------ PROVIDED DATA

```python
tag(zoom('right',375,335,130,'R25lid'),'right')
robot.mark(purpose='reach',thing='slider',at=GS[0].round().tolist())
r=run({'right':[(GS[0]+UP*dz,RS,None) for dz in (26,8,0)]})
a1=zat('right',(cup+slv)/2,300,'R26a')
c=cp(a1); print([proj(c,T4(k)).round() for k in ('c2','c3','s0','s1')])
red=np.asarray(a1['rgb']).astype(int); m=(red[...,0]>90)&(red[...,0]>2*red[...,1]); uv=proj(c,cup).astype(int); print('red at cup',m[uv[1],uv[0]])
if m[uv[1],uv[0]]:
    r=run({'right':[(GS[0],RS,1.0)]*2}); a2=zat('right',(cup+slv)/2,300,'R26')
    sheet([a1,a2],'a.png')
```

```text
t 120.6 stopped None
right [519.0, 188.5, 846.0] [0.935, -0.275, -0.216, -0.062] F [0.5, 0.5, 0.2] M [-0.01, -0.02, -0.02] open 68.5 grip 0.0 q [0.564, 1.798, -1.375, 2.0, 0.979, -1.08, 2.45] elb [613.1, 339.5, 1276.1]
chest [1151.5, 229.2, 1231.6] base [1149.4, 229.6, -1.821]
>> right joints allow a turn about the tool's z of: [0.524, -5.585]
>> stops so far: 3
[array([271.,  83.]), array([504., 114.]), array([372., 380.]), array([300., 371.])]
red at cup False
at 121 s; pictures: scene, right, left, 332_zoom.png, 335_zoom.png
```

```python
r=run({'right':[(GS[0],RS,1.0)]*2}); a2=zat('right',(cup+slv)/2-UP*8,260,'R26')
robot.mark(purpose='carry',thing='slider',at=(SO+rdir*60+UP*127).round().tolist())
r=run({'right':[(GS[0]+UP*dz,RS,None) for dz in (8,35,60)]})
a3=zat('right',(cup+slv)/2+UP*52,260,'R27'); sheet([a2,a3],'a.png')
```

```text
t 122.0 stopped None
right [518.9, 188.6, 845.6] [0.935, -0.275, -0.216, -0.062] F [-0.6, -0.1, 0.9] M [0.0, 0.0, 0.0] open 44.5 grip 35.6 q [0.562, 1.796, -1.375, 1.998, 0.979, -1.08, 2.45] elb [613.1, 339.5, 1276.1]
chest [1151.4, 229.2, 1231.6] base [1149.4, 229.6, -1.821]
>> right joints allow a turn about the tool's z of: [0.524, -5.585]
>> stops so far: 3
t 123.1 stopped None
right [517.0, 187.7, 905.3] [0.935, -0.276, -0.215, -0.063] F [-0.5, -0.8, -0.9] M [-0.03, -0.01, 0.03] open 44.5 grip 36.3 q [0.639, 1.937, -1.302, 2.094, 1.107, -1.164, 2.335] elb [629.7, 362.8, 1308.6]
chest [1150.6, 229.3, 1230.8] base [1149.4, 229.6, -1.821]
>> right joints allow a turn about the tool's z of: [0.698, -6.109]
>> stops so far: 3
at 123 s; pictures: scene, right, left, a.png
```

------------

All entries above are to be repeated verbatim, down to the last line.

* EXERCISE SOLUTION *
```python
tag(zoom('right',375,335,130,'R25lid'),'right')
robot.mark(purpose='reach',thing='slider',at=GS[0].round().tolist())
r=run({'right':[(GS[0]+UP*dz,RS,None) for dz in (26,8,0)]})
a1=zat('right',(cup+slv)/2,300,'R26a')
c=cp(a1); print([proj(c,T4(k)).round() for k in ('c2','c3','s0','s1')])
red=np.asarray(a1['rgb']).astype(int); m=(red[...,0]>90)&(red[...,0]>2*red[...,1]); uv=proj(c,cup).astype(int); print('red at cup',m[uv[1],uv[0]])
if m[uv[1],uv[0]]:
    r=run({'right':[(GS[0],RS,1.0)]*2}); a2=zat('right',(cup+slv)/2,300,'R26')
    sheet([a1,a2],'a.png')
```

```text
t 120.6 stopped None
right [519.0, 188.5, 846.0] [0.935, -0.275, -0.216, -0.062] F [0.5, 0.5, 0.2] M [-0.01, -0.02, -0.02] open 68.5 grip 0.0 q [0.564, 1.798, -1.375, 2.0, 0.979, -1.08, 2.45] elb [613.1, 339.5, 1276.1]
chest [1151.5, 229.2, 1231.6] base [1149.4, 229.6, -1.821]
>> right joints allow a turn about the tool's z of: [0.524, -5.585]
>> stops so far: 3
[array([271.,  83.]), array([504., 114.]), array([372., 380.]), array([300., 371.])]
red at cup False
at 121 s; pictures: scene, right, left, 332_zoom.png, 335_zoom.png
```

```python
r=run({'right':[(GS[0],RS,1.0)]*2}); a2=zat('right',(cup+slv)/2-UP*8,260,'R26')
robot.mark(purpose='carry',thing='slider',at=(SO+rdir*60+UP*127).round().tolist())
r=run({'right':[(GS[0]+UP*dz,RS,None) for dz in (8,35,60)]})
a3=zat('right',(cup+slv)/2+UP*52,260,'R27'); sheet([a2,a3],'a.png')
```

```text
t 122.0 stopped None
right [518.9, 188.6, 845.6] [0.935, -0.275, -0.216, -0.062] F [-0.6, -0.1, 0.9] M [0.0, 0.0, 0.0] open 44.5 grip 35.6 q [0.562, 1.796, -1.375, 1.998, 0.979, -1.08, 2.45] elb [613.1, 339.5, 1276.1]
chest [1151.4, 229.2, 1231.6] base [1149.4, 229.6, -1.821]
>> right joints allow a turn about the tool's z of: [0.524, -5.585]
>> stops so far: 3
t 123.1 stopped None
right [517.0, 187.7, 905.3] [0.935, -0.276, -0.215, -0.063] F [-0.5, -0.8, -0.9] M [-0.03, -0.01, 0.03] open 44.5 grip 36.3 q [0.639, 1.937, -1.302, 2.094, 1.107, -1.164, 2.335] elb [629.7, 362.8, 1308.6]
chest [1150.6, 229.3, 1230.8] base [1149.4, 229.6, -1.821]
>> right joints allow a turn about the tool's z of: [0.698, -6.109]
>> stops so far: 3
at 123 s; pictures: scene, right, left, a.png
```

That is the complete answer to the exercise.